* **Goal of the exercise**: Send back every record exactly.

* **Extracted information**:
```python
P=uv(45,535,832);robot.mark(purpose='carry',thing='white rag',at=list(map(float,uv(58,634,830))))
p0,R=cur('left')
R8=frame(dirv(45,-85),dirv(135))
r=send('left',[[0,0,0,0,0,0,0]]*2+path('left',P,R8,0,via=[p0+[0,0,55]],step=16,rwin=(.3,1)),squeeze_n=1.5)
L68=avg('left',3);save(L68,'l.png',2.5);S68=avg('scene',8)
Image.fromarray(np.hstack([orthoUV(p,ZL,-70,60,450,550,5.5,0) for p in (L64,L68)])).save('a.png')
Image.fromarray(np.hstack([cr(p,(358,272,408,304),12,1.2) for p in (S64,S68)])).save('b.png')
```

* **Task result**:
```python
P=uv(45,535,832);robot.mark(purpose='carry',thing='white rag',at=list(map(float,uv(58,634,830))))
p0,R=cur('left')
R8=frame(dirv(45,-85),dirv(135))
r=send('left',[[0,0,0,0,0,0,0]]*2+path('left',P,R8,0,via=[p0+[0,0,55]],step=16,rwin=(.3,1)),squeeze_n=1.5)
L68=avg('left',3);save(L68,'l.png',2.5);S68=avg('scene',8)
Image.fromarray(np.hstack([orthoUV(p,ZL,-70,60,450,550,5.5,0) for p in (L64,L68)])).save('a.png')
Image.fromarray(np.hstack([cr(p,(358,272,408,304),12,1.2) for p in (S64,S68)])).save('b.png')
```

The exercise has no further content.